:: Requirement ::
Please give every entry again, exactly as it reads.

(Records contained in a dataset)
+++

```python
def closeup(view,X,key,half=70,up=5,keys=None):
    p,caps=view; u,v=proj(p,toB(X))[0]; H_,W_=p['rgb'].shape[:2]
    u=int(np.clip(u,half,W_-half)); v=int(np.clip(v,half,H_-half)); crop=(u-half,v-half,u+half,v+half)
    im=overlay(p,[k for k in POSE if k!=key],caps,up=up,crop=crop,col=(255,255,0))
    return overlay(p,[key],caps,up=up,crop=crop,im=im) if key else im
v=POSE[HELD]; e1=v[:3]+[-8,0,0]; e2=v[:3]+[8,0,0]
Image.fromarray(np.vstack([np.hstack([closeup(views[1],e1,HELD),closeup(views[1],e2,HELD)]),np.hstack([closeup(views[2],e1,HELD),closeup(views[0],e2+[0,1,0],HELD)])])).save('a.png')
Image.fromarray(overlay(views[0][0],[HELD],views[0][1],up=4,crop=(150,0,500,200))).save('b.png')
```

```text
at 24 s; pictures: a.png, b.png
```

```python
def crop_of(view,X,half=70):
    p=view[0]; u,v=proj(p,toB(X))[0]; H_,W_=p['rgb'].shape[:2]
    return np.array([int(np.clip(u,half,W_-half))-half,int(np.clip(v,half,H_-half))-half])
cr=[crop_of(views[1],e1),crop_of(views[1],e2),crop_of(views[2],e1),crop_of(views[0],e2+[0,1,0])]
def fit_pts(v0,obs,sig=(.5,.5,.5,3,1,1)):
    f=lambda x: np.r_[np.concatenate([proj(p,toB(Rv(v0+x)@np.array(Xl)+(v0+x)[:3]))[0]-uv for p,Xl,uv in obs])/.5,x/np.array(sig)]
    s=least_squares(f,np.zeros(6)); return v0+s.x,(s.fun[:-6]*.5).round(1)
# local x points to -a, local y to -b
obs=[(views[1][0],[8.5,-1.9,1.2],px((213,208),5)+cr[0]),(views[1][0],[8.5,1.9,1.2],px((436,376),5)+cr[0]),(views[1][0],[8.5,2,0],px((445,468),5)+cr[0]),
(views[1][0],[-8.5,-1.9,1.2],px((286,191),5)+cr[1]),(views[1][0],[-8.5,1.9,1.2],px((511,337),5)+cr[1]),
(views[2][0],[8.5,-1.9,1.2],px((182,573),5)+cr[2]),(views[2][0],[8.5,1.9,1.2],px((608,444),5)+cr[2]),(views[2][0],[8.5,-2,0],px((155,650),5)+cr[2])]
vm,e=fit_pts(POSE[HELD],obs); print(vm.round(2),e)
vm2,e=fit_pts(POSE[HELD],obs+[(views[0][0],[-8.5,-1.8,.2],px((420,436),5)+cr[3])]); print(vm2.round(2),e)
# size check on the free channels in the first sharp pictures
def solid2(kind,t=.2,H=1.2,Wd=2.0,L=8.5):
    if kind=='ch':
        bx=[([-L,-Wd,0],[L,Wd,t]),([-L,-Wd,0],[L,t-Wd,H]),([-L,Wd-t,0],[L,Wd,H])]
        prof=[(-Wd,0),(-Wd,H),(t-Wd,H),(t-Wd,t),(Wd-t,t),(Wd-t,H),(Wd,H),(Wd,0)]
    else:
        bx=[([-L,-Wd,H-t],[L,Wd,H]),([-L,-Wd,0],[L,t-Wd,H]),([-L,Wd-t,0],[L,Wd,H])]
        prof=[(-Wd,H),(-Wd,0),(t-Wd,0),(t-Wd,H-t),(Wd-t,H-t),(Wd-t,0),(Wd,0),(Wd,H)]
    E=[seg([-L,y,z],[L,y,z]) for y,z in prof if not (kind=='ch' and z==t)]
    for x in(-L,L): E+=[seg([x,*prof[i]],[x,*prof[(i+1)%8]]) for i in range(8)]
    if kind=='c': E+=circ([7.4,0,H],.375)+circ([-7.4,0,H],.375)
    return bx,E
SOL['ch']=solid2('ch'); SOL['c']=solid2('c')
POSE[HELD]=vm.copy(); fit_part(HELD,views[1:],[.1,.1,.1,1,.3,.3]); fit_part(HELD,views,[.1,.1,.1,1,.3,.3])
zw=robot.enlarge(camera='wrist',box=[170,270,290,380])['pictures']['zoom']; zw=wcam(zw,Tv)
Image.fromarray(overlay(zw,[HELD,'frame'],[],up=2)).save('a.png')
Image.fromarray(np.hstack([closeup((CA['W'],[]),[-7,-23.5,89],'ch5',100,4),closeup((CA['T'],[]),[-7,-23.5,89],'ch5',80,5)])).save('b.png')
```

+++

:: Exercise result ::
```python
def closeup(view,X,key,half=70,up=5,keys=None):
    p,caps=view; u,v=proj(p,toB(X))[0]; H_,W_=p['rgb'].shape[:2]
    u=int(np.clip(u,half,W_-half)); v=int(np.clip(v,half,H_-half)); crop=(u-half,v-half,u+half,v+half)
    im=overlay(p,[k for k in POSE if k!=key],caps,up=up,crop=crop,col=(255,255,0))
    return overlay(p,[key],caps,up=up,crop=crop,im=im) if key else im
v=POSE[HELD]; e1=v[:3]+[-8,0,0]; e2=v[:3]+[8,0,0]
Image.fromarray(np.vstack([np.hstack([closeup(views[1],e1,HELD),closeup(views[1],e2,HELD)]),np.hstack([closeup(views[2],e1,HELD),closeup(views[0],e2+[0,1,0],HELD)])])).save('a.png')
Image.fromarray(overlay(views[0][0],[HELD],views[0][1],up=4,crop=(150,0,500,200))).save('b.png')
```

```text
at 24 s; pictures: a.png, b.png
```

```python
def crop_of(view,X,half=70):
    p=view[0]; u,v=proj(p,toB(X))[0]; H_,W_=p['rgb'].shape[:2]
    return np.array([int(np.clip(u,half,W_-half))-half,int(np.clip(v,half,H_-half))-half])
cr=[crop_of(views[1],e1),crop_of(views[1],e2),crop_of(views[2],e1),crop_of(views[0],e2+[0,1,0])]
def fit_pts(v0,obs,sig=(.5,.5,.5,3,1,1)):
    f=lambda x: np.r_[np.concatenate([proj(p,toB(Rv(v0+x)@np.array(Xl)+(v0+x)[:3]))[0]-uv for p,Xl,uv in obs])/.5,x/np.array(sig)]
    s=least_squares(f,np.zeros(6)); return v0+s.x,(s.fun[:-6]*.5).round(1)
# local x points to -a, local y to -b
obs=[(views[1][0],[8.5,-1.9,1.2],px((213,208),5)+cr[0]),(views[1][0],[8.5,1.9,1.2],px((436,376),5)+cr[0]),(views[1][0],[8.5,2,0],px((445,468),5)+cr[0]),
(views[1][0],[-8.5,-1.9,1.2],px((286,191),5)+cr[1]),(views[1][0],[-8.5,1.9,1.2],px((511,337),5)+cr[1]),
(views[2][0],[8.5,-1.9,1.2],px((182,573),5)+cr[2]),(views[2][0],[8.5,1.9,1.2],px((608,444),5)+cr[2]),(views[2][0],[8.5,-2,0],px((155,650),5)+cr[2])]
vm,e=fit_pts(POSE[HELD],obs); print(vm.round(2),e)
vm2,e=fit_pts(POSE[HELD],obs+[(views[0][0],[-8.5,-1.8,.2],px((420,436),5)+cr[3])]); print(vm2.round(2),e)
# size check on the free channels in the first sharp pictures
def solid2(kind,t=.2,H=1.2,Wd=2.0,L=8.5):
    if kind=='ch':
        bx=[([-L,-Wd,0],[L,Wd,t]),([-L,-Wd,0],[L,t-Wd,H]),([-L,Wd-t,0],[L,Wd,H])]
        prof=[(-Wd,0),(-Wd,H),(t-Wd,H),(t-Wd,t),(Wd-t,t),(Wd-t,H),(Wd,H),(Wd,0)]
    else:
        bx=[([-L,-Wd,H-t],[L,Wd,H]),([-L,-Wd,0],[L,t-Wd,H]),([-L,Wd-t,0],[L,Wd,H])]
        prof=[(-Wd,H),(-Wd,0),(t-Wd,0),(t-Wd,H-t),(Wd-t,H-t),(Wd-t,0),(Wd,0),(Wd,H)]
    E=[seg([-L,y,z],[L,y,z]) for y,z in prof if not (kind=='ch' and z==t)]
    for x in(-L,L): E+=[seg([x,*prof[i]],[x,*prof[(i+1)%8]]) for i in range(8)]
    if kind=='c': E+=circ([7.4,0,H],.375)+circ([-7.4,0,H],.375)
    return bx,E
SOL['ch']=solid2('ch'); SOL['c']=solid2('c')
POSE[HELD]=vm.copy(); fit_part(HELD,views[1:],[.1,.1,.1,1,.3,.3]); fit_part(HELD,views,[.1,.1,.1,1,.3,.3])
zw=robot.enlarge(camera='wrist',box=[170,270,290,380])['pictures']['zoom']; zw=wcam(zw,Tv)
Image.fromarray(overlay(zw,[HELD,'frame'],[],up=2)).save('a.png')
Image.fromarray(np.hstack([closeup((CA['W'],[]),[-7,-23.5,89],'ch5',100,4),closeup((CA['T'],[]),[-7,-23.5,89],'ch5',80,5)])).save('b.png')
```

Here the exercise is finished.